School of
Information Technology and Electrical Engineering

Speaker: Ashleigh Richardson
Seminar Date: Thu, 06/02/2020 - 15:00
Venue: 78-311 (Co-Innovation Studio)
Host: Prof Janet Wiles

Seminar Type:  PhD Confirmation Seminar


Sequence transduction involves converting variable length input sequences into output sequences of another form. While this category of problems is broad, spanning domains such as natural language processing (NLP), security, music, finance, and bioinformatics, almost all tasks that fit within this paradigm are approached using the same machine learning techniques. Neural machine learning techniques for sequence transduction have rapidly advanced in recent years, making full or partial automation of many complex tasks a reality. Neural machine translation (NMT) now allows many people who do not speak a mutual language to communicate effectively. Text-to-speech and speech-to-text systems have altered the ways in which we interact with technology. Music generation and transcription technology now assists many artists in the creative process. Sequence transduction advances have even aided automation of tasks such as protein secondary structure prediction. However, the amount of training data required by many of these techniques often prohibits their use in low-resource settings. Improving low-resource sequence transduction, and making neural techniques more accessible to low-resource tasks, can help to reduce the systemic inequality exacerbated by differences in access to technology.  Transfer learning techniques are emerging to reduce or shift data requirements by inferring additional knowledge from related or unrelated data, but there is a lot of conjecture involved in discriminating between, and applying them. Additionally, it is not clear where the limits of this technology lie, and whether there are ways to further shift or even eliminate some of the data requirements for neural sequence transduction. This work aims to guide research in low-resource neural sequence transduction via four studies. The first three studies investigate the effects of dataset sizes, neural architectures, and relatedness of auxiliary tasks in three transfer learning paradigms for NLP, with a focus on NMT; pre-training, multitask learning, and semi-supervised / unsupervised learning respectively. The final study will generalise these results to other sequence transduction tasks, using information gleaned from earlier studies to guide methodology.

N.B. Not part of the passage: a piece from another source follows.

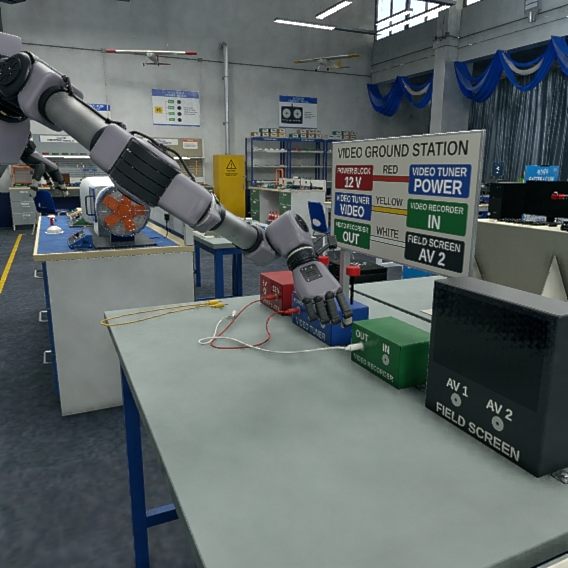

Ashleigh Richardson is a PhD student in the co-innovation group in the School of Information Technology and Electrical Engineering at the University of Queensland. Her supervisors are Prof. Janet Wiles and Assoc. Prof. Marcus Gallagher. Ashleigh received her BE (Hons) in Software Engineering from the University of Queensland in 2018. Her research interests include sequence transduction, natural language processing, machine learning for creativity, and machine learning for low-resource applications. Her research work focuses on guiding the design of low-resource machine learning systems for use in real-world applications.